The severe acute respiratory syndrome coronavirus 2 (SARS-CoV-2) virus is a novel betacoronavirus that likely emerged late last year from an animal reservoir in China. There is little to no pre-existing immunity against it in the human population. The clinical picture for the disease it causes, coronavirus disease 2019 (COVID-19), ranges from very mild to fatal. The virus is highly transmissible and has spread globally.
As of 20 March 2020, the WHO (World Health Organization) is reporting that it is tracking the development of forty-four SARS-CoV-2 candidate vaccines.
In the United States, the U.S. Food and Drug Administration (FDA) must approve a vaccine before it can be used by the public. This approval process involves a "rigorous review of laboratory and clinical data to ensure the safety, efficacy, purity and potency" of the vaccine candidate. Typically, this process involves: successful pre-clinical testing, phase one clinical trials that demonstrate safety in humans, phase two trials that provide information on side-effects and dosage response, and phase three trials that show the efficacy of the vaccine candidate in the field. If these steps are undertaken successfully, the FDA approves the vaccine and grants a license for its use.
In the European Union, the European Medicines Agency (EMA) must recommend a vaccine for marketing authorization by the European Commission and the European Commission must then grant that authorization before the vaccine can be used by the public. The approval process is very similar to that used by the FDA, except that the EMA can only recommend authorization and cannot itself grant it.

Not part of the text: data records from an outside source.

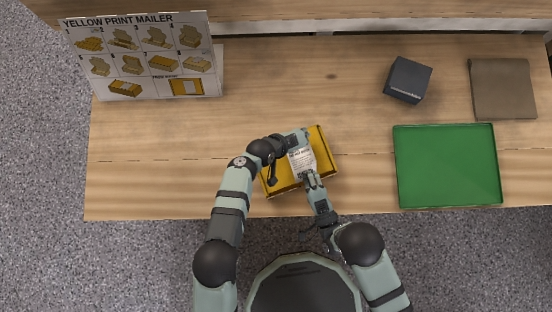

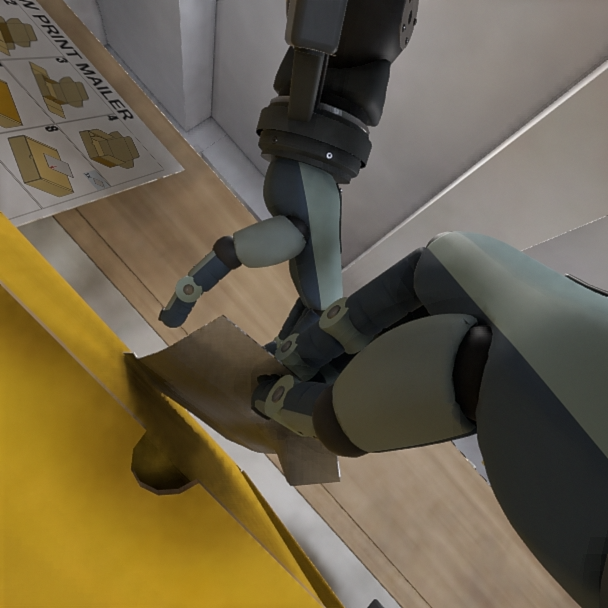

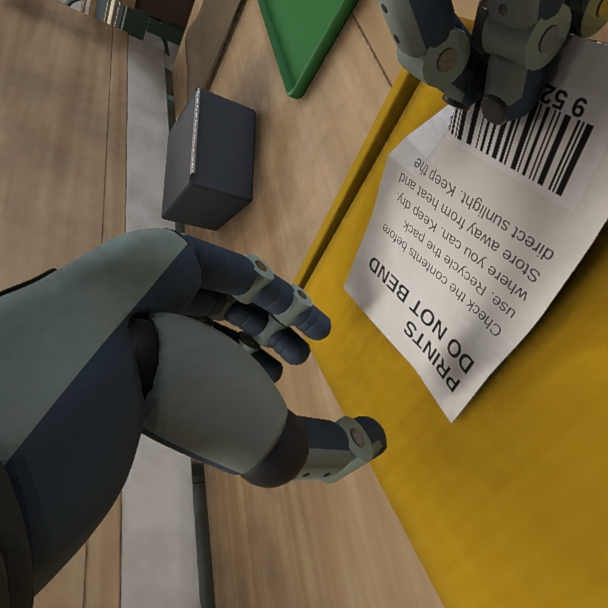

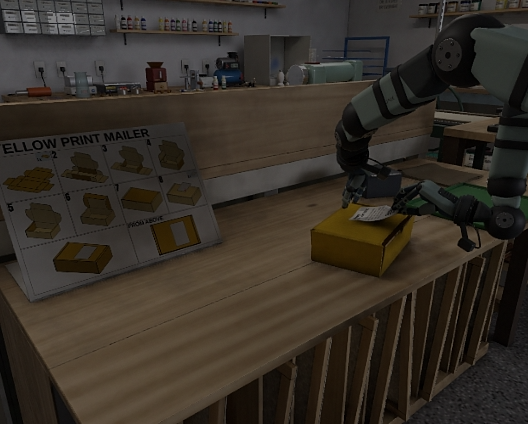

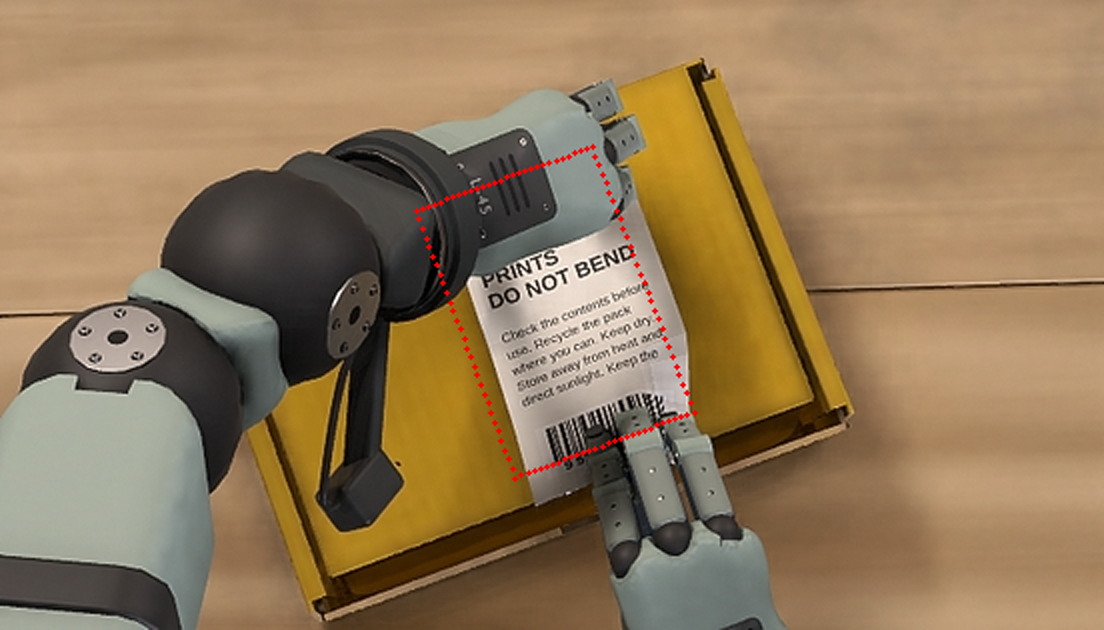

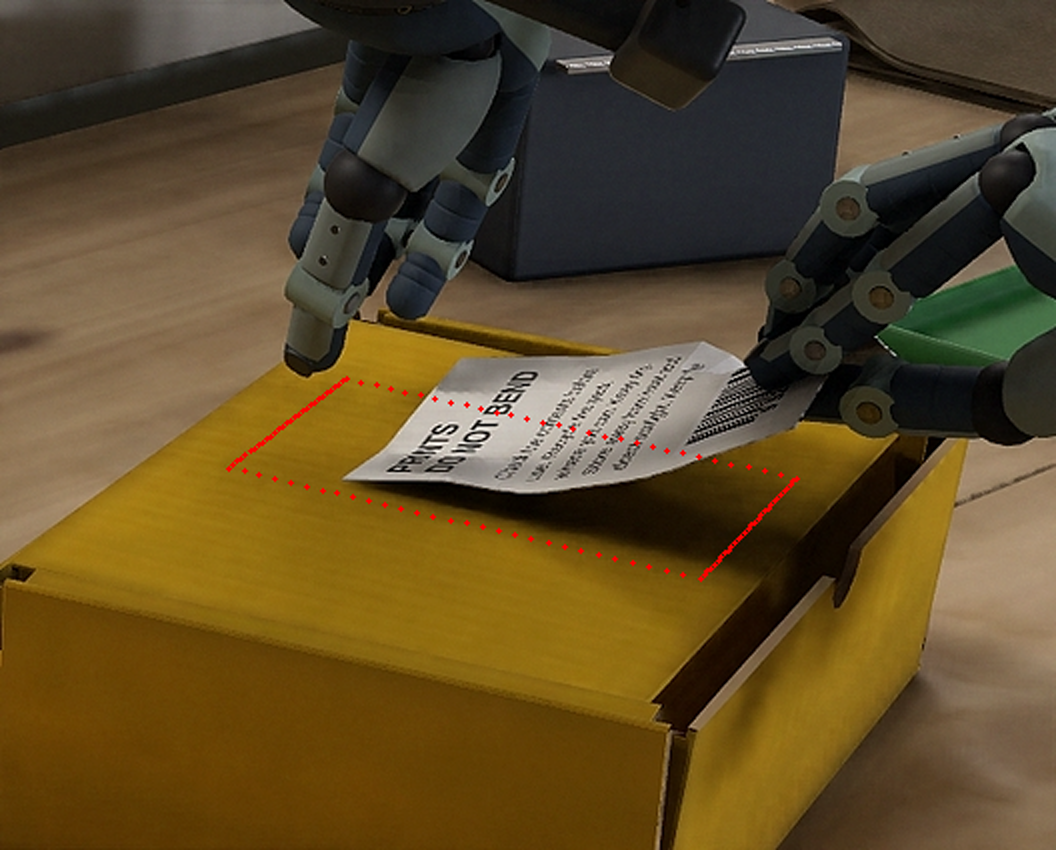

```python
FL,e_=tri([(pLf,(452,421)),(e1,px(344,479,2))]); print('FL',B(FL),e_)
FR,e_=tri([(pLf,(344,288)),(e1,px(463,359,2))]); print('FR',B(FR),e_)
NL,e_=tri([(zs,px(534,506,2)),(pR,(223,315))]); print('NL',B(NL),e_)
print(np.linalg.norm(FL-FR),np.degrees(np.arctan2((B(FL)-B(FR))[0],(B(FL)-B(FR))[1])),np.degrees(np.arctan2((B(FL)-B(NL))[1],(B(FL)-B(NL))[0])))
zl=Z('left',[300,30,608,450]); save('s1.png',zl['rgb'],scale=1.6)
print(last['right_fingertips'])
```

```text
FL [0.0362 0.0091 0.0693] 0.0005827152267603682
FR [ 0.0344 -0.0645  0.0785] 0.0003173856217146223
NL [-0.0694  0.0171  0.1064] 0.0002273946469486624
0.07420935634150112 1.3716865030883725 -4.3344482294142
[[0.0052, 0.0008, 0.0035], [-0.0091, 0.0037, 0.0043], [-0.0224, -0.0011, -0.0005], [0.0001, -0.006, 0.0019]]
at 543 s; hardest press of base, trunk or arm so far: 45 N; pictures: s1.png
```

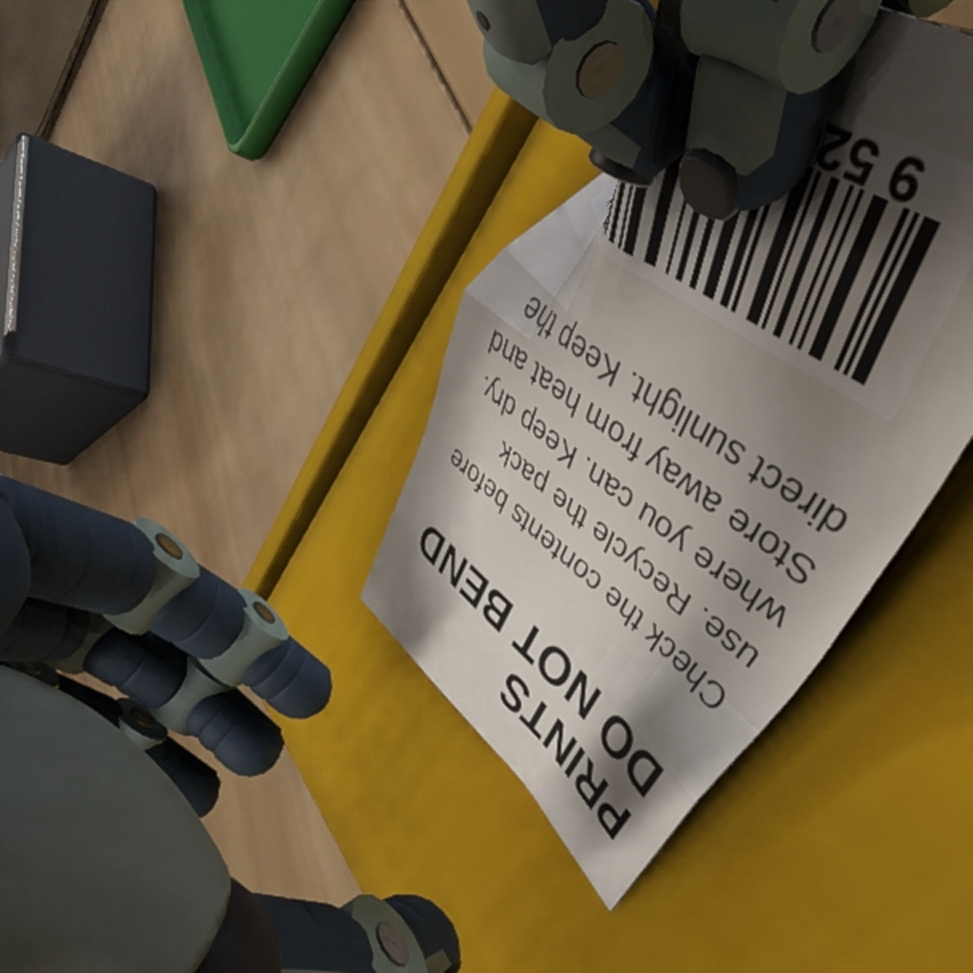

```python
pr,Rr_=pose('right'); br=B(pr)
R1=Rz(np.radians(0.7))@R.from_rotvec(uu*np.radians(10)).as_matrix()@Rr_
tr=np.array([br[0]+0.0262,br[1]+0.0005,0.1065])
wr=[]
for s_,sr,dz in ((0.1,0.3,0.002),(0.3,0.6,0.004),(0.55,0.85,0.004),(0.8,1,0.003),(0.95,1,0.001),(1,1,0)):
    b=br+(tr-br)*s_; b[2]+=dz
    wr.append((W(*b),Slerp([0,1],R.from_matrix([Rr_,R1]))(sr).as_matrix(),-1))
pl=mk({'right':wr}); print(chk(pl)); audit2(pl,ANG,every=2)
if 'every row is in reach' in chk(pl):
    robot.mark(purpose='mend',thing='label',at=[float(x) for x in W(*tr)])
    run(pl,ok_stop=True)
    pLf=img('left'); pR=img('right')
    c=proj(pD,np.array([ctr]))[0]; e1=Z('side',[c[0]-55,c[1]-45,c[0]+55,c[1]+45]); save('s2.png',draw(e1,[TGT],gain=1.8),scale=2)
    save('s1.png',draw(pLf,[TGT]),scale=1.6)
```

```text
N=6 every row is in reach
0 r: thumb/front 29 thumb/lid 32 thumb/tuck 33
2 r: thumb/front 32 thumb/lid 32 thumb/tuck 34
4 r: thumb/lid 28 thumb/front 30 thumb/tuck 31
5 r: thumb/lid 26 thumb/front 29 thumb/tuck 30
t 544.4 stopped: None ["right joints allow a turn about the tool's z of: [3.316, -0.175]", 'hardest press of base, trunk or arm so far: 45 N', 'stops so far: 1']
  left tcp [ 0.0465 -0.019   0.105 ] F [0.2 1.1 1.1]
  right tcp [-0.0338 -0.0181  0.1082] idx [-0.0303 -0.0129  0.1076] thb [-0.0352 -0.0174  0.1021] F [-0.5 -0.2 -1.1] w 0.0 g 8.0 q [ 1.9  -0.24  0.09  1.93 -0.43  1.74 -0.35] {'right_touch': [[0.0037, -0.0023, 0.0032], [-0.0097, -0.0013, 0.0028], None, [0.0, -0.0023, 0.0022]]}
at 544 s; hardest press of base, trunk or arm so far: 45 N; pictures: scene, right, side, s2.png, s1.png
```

This question asks: When will a SARS-CoV-2 vaccine candidate be approved for use in the United States or European Union?
Resolution will be determined via the first relevant press release made by the FDA, EMA, or European Commission regarding the approval of a SARS-CoV-2 vaccine candidate. In the United States, approval means that the vaccine candidate has been licensed. In the European Union, approval means that the EMA has recommended the vaccine candidate for approval and the European Commission has granted that approval via marketing authorization. Approval under any other emergency procedures, such as expanded access, would not count.
If this does not resolve before 08 April 2023, it resolves as >08 April 2023.